The first line imports and parses the data set prostate.csv from the given URL, storing it in H2O under a unique identifier (hex key), prostate.hex. The method h2o.importURL returns an H2OParsedData object containing the IP and port on which H2O resides, as well as the data set's hex key, which we save to prostate.data. All references within R to this data set will now be through prostate.data. Hence, if we wanted to get summary statistics, we'd call summary(prostate.data). This displays the minimum, maximum, median, mean, and quantiles of each column of the data set, just like in R (only relevant columns are shown below):

CAPSULE AGE RACE PSA GLEASON
Min.   :0.000   Min.   :43.000   Min. :0.000   Min.   : 0.300 Min.   :0.000
1st Qu.:0.000   1st Qu.:62.000   1st Qu.:1.000   1st Qu.: 5.132   1st Qu.:6.000
Median :0.000   Median :67.000   Median :1.000   Median : 5.132   Median :6.000
Mean   :0.403   Mean   :66.039   Mean :1.087    Mean   : 15.409   Mean   :6.384
3rd Qu.:1.000   3rd Qu.:71.000   3rd Qu.:1.000   3rd Qu.: 14.795  3rd Qu.:7.000
Max.   :1.000   Max.   :79.000   Max. :2.000   Max.   : 139.700 Max.   :9.000

Running GLM (Generalized Linear Model)

Now that we have a sense of the data set's structure, we will want to run a statistical analysis on it. Let's try to run a logistic regression, with CAPSULE as the response and AGE, RACE, PSA and GLEASON as the predictors. The GLM family in this case is binomial with default link function logit. (See Wiki for a more detailed mathematical explanation). In essence, we are studying how the probability of capsular involvement is affected by a patient's age, race, PSA and gleason score.
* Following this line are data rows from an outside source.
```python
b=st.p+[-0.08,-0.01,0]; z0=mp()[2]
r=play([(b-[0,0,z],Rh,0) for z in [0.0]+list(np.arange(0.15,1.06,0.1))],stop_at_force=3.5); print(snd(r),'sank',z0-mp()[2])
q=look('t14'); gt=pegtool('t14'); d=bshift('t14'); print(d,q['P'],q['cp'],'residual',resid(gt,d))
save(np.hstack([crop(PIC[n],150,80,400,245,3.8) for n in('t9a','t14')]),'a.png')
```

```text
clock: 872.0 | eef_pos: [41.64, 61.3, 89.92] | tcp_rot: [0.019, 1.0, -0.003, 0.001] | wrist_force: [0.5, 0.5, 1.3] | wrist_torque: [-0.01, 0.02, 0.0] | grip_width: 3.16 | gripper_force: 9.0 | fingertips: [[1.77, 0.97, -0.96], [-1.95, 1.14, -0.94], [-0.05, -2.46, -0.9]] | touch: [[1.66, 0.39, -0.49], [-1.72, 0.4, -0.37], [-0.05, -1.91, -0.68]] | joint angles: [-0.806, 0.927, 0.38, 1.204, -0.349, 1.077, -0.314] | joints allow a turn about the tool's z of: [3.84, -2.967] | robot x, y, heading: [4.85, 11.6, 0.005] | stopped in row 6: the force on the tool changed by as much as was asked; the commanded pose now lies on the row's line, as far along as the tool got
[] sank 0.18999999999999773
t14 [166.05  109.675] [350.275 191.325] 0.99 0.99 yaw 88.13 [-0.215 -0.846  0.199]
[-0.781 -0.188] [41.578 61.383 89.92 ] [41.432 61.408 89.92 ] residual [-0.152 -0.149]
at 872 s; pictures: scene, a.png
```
h2o.glm(y = "CAPSULE", x = c("AGE","RACE","PSA","GLEASON"), data = prostate.data, family = "binomial", nfolds = 10, alpha = 0.5)
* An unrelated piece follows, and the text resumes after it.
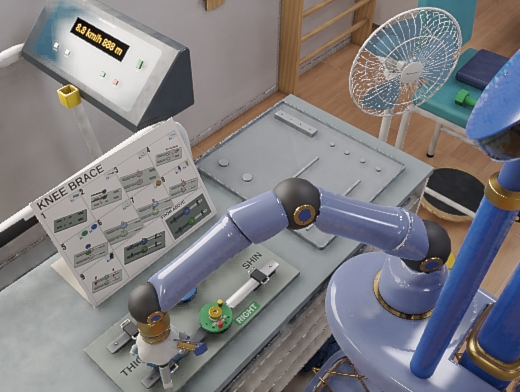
You should get as your result the following coefficients:

### Coefficients:

AGE  RACE PSA GLEASON Intercept
-0.02119  -0.46410 0.02804 1.07613 -5.86616
Degrees of Freedom: 379 Total (i.e. Null);  374 Residual
Null Deviance:     512.3
Residual Deviance: 416.3
AIC: 426.3


Looking at the coefficients, we see that the log-odds (and by extension, probability) of prostate capsular penetration increase with PSA and gleason score, as expected, but decrease slightly with age. A patient who is black is significantly less likely to exhibit capsular involvement than one who is white, although it is unknown whether this is a direct effect, or whether race is capturing some other characteristic excluded from the regression.
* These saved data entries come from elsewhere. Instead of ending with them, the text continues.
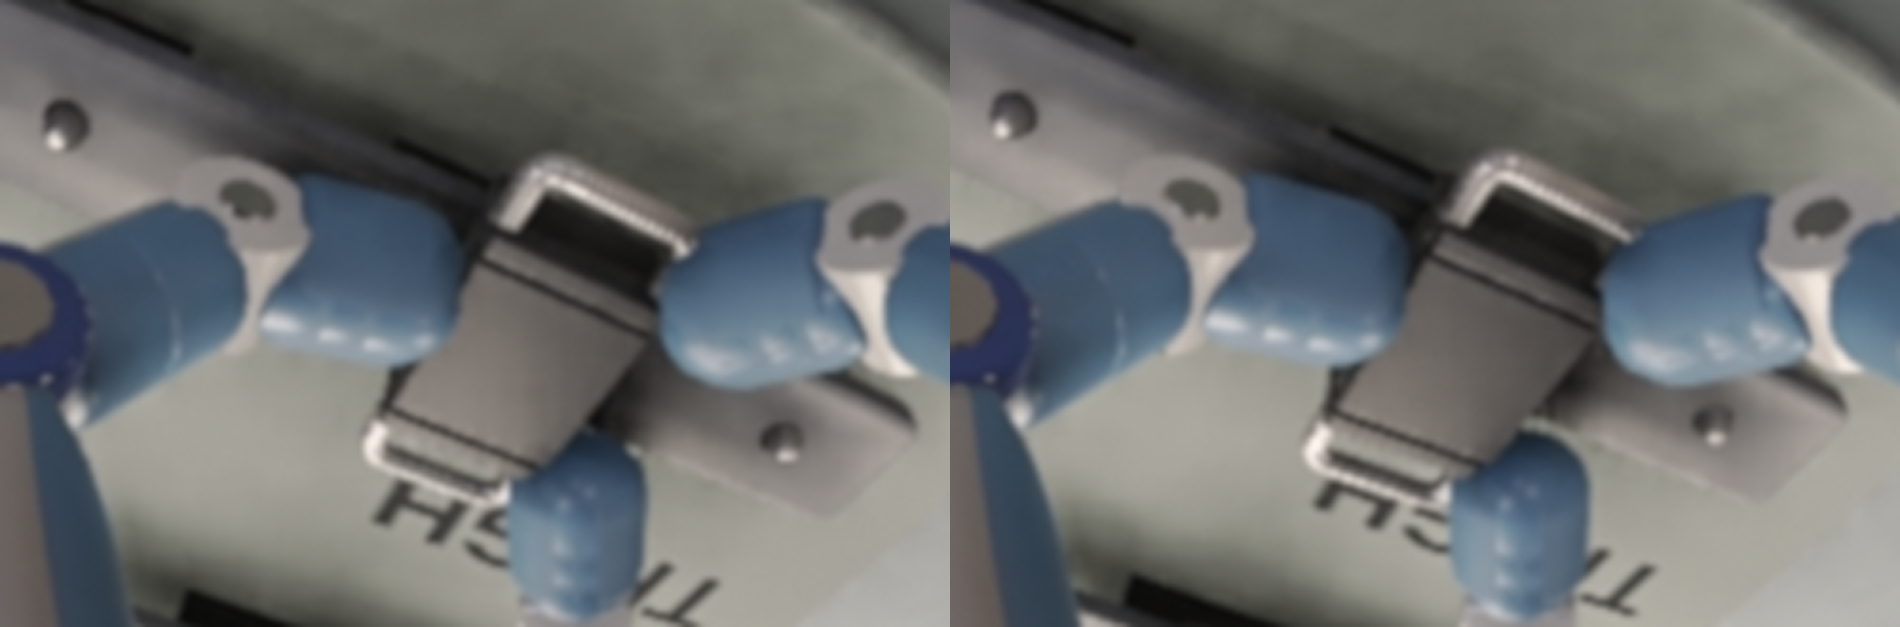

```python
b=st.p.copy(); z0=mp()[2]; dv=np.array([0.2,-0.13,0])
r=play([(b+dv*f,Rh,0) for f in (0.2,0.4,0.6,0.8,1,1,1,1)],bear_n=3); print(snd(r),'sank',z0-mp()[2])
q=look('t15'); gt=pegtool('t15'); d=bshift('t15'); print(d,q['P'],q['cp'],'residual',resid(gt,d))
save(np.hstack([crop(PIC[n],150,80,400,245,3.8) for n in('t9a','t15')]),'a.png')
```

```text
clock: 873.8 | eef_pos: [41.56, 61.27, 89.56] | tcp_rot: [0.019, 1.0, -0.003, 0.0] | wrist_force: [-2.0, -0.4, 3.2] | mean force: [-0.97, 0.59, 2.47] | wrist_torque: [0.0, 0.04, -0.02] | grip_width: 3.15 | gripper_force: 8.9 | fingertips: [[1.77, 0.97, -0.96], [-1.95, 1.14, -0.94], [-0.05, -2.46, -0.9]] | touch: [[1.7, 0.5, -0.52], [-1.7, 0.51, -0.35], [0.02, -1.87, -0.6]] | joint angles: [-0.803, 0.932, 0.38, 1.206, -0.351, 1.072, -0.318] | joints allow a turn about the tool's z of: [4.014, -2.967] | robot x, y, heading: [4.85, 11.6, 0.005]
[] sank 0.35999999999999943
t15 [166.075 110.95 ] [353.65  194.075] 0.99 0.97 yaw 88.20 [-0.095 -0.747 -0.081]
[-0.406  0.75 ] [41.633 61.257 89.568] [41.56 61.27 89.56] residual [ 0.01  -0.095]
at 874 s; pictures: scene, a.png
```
## Running K-Means Clustering

Now, let's run the k-means algorithm to identify how similar patients should be clustered. (See Wiki for a description of the mathematics). We start with k = 5 clusters, using only the predictors AGE, RACE, GLEASON, CAPSULE and PSA for categorization:

prostate.km = h2o.kmeans(data = prostate.data, centers = 5, cols = c("AGE","RACE","GLEASON","CAPSULE","PSA"))
print(prostate.km)


K-means clustering with 5 clusters of sizes 278, 4, 23, 69, 6

### Cluster means:

AGE RACE  GLEASON CAPSULE  PSA
1 66.14947 1.071174 6.124555 0.3060498 7.107402
2 65.75000 1.250000 8.000000 1.0000000 131.175000
3 66.09091 1.227273 7.136364 0.7272727 55.213636
4 65.44776 1.089552 7.014925 0.6119403 23.876119
5 67.50000 1.166667 7.666667 1.0000000 86.500000

From our results, we see that 278 patients – the large majority – are in category 1, with age close to 66 years and only about 30% exhibiting capsular penetration. The PSA and gleason score of this cluster are by far the lowest. In contrast, category 2 is the smallest cluster, with only 4 patients, but they all show capsular penetration and, as expected, far higher gleason scores and PSA. Clearly, k-means was correct in categorizing these patients into separate groups.

While this tutorial used a relatively small data set, H2O gives you the ability to manipulate huge amounts of data that conventional R can't handle. With the H2O R package installed, you can treat them like any other data set in R, and H2O will do the heavy lifting in the background for you. Try it out yourself!